Glycaemic control should be tight, but not too tight

In 2008, a landmark trial (ACCORD) was stopped early after it reported unexpected extra deaths associated with intensive hypoglycaemic treatment for type 2 diabetes. Two separate papers from the same trial now report the effect of very tight control on microvascular complications.
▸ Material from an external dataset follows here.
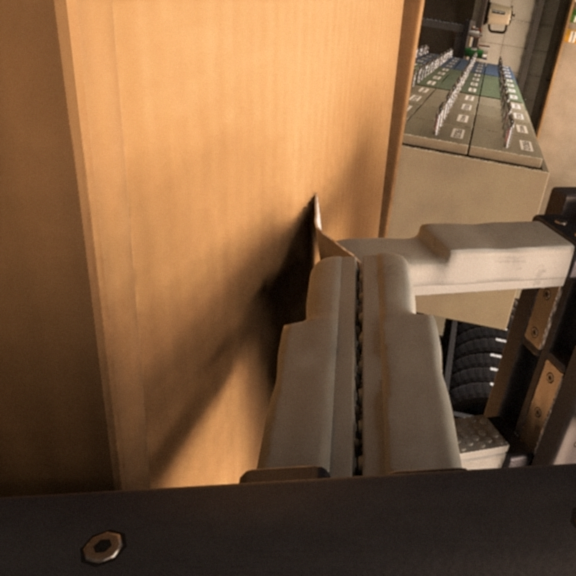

The first paper found that aiming for a glycated haemoglobin (HbA1c) target below 6% did not protect patients from advanced renal disease, advanced eye disease, or peripheral neuropathy over three to five years compared with a higher target (7.0-7.9%). Fewer of the intensively treated patients developed more subtle signs of microvascular damage, however, such as albuminuria, worsening visual acuity, or isolated signs of neuropathy.

A second report looked in more detail at risk of retinopathy in close to 3000 of the original 10 251 participants. Over a follow-up of four years, patients aiming for the lower target HbA1c were a third less likely to show progression of retinopathy on fundal photographs than those aiming for the higher target (7.3% v 10.4%; adjusted odds ratio 0.67, 95% CI 0.51 to 0.87). Half of those in the eye study had signs of retinopathy at baseline. Aggressive control of serum lipids—by adding fenofibrate to statins—also reduced the odds of progressive retinopathy in this analysis (0.6, 0.42 to 0.87, relative to adding placebo). Aggressive control of blood pressure, the third element of the ACCORD trial, did not. None of the interventions prevented moderate visual loss.

What are doctors to make of these results? Two editorials (doi:10.1016/S0140-6736(10)61028-8; doi:10.1056/NEJMe1005667) remain upbeat about the importance of good glycaemic control in people with type 2 diabetes and a high risk of cardiovascular disease, the inclusion criteria for ACCORD. Aiming for an HbA1c of lower than 6% was probably too …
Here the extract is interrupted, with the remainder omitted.